Sonic was founded in the 1950s by Troy Smith, a former milk-and-bread delivery man with entrepreneurial aspirations. He opened Troy's Pan Full of Chicken in Shawnee, Oklahoma in 1953 and, soon after, added a root-beer stand, The Top Hat Drive-In. The Top Hat quickly exceeded the Pan Full in profit, so Troy focused his efforts on perfecting the American drive-in diner. He added speakers for ordering at each parking space and hired carhops to deliver the food. A supplemental intercom system, which could play music, helped attract a younger crowd. Sales subsequently tripled. The first franchise opened in 1956 under the name Sonic, as Top Hat was already trademarked by another company.
The franchise grew steadily throughout the South, taking root in small towns, and by 1972 there were 172 locations. That number had multiplied to 1,000 by 1978. As growth accelerated, the owners managed to avoid strict operational requirements or menu mandates and charged modest franchise fees. This laissez-faire approach hurt marketing efforts as restaurant quality and offerings varied considerably between locations. By the 1980s, this strategy had become unprofitable. At this juncture, joint marketing efforts, higher franchise fees and strict operational requirements were implemented, improving public perception and efficiency. The chain then embarked on another expansion, becoming a truly national chain.
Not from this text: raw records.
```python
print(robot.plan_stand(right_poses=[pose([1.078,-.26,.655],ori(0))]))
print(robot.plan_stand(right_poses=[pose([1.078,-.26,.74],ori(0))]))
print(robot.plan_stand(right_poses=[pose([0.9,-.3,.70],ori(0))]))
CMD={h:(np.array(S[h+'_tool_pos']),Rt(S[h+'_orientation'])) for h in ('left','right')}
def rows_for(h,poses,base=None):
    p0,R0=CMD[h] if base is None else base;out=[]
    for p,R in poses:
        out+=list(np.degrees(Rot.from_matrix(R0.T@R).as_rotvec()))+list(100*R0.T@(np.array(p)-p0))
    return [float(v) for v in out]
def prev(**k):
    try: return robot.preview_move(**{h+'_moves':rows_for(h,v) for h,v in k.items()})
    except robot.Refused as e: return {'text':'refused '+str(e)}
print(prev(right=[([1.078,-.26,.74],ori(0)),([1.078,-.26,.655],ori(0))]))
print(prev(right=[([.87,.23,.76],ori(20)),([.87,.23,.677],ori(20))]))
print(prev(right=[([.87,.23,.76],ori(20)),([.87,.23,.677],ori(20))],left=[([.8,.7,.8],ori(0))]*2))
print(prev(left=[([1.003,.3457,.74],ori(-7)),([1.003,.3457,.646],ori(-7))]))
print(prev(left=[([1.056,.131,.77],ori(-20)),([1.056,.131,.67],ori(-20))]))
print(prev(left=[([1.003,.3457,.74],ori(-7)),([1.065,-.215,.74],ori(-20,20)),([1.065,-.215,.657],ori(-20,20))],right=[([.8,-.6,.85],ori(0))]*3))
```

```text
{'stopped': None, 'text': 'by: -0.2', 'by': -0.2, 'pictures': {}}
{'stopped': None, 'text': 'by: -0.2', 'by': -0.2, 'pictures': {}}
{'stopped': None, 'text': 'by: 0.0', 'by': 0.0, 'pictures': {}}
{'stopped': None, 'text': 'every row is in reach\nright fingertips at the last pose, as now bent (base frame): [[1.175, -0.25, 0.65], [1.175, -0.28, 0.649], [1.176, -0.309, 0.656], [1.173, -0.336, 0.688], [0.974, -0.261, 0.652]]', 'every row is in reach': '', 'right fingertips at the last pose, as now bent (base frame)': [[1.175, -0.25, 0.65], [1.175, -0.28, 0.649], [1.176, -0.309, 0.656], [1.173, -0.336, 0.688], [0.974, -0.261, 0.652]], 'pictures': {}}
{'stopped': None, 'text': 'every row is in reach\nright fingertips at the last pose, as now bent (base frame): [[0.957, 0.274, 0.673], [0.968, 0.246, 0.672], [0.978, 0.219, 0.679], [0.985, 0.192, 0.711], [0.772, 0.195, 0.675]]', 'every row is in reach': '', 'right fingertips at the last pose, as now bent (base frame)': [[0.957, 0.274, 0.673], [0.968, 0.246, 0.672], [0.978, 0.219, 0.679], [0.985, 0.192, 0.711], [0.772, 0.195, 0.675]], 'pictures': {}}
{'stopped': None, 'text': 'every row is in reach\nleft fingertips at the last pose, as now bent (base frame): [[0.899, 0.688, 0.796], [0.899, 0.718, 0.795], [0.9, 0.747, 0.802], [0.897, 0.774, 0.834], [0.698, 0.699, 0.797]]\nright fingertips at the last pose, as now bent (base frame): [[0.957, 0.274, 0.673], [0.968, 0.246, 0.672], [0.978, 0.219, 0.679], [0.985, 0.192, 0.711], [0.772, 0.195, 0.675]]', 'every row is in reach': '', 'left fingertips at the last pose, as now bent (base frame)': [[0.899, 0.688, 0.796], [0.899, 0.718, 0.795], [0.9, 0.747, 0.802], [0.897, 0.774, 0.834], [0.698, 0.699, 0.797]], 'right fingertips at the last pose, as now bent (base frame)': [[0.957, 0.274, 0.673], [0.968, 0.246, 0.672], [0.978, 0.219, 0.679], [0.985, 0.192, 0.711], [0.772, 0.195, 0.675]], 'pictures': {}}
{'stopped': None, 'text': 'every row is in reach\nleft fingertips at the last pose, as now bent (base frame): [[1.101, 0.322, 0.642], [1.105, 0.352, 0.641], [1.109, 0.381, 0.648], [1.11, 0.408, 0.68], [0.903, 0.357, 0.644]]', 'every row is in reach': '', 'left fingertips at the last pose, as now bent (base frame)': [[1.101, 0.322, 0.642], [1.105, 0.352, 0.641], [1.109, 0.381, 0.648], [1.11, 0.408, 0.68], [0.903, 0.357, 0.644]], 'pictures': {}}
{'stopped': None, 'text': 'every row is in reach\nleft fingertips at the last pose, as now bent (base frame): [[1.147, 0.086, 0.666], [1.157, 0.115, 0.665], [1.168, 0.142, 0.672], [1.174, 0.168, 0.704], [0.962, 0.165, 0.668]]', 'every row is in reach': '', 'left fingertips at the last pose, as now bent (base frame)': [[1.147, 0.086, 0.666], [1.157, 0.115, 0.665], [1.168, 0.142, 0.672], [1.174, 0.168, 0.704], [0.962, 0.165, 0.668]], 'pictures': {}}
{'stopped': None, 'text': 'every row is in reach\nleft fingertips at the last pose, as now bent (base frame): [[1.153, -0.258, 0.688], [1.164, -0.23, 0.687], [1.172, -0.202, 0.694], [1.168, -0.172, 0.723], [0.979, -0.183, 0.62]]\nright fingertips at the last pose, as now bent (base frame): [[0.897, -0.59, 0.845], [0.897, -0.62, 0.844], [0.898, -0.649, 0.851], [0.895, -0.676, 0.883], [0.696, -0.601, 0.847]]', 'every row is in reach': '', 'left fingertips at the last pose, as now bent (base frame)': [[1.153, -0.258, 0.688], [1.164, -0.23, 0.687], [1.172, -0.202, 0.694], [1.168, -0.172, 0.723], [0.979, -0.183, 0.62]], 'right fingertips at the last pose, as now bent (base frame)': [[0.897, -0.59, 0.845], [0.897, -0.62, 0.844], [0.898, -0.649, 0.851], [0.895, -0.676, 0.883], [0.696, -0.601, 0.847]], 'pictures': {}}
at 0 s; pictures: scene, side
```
A leverage buyout privatized Sonic in 1984.
Sonic again went public, on the New York Stock Exchange, in 1991. Its stock has been a perennial laggard since the recession, falling from a high of $25.09 in 2007 to less than $9. To put that performance into context, shareholders have endured an annualized decline of 25% since 2008. Sales and net income dropped 12% and 25% annually, on average, over that span. Morningstar, seeing value in the depressed equity, upgraded it to five stars, the researcher's highest rating, on December 31. Stressing margin buoyancy and uniqueness of format, Sonic is Morningstar's preferred play in the QSR, or quick-service restaurant, space. Its valuation is, indeed, compelling relative to peer restaurant investments.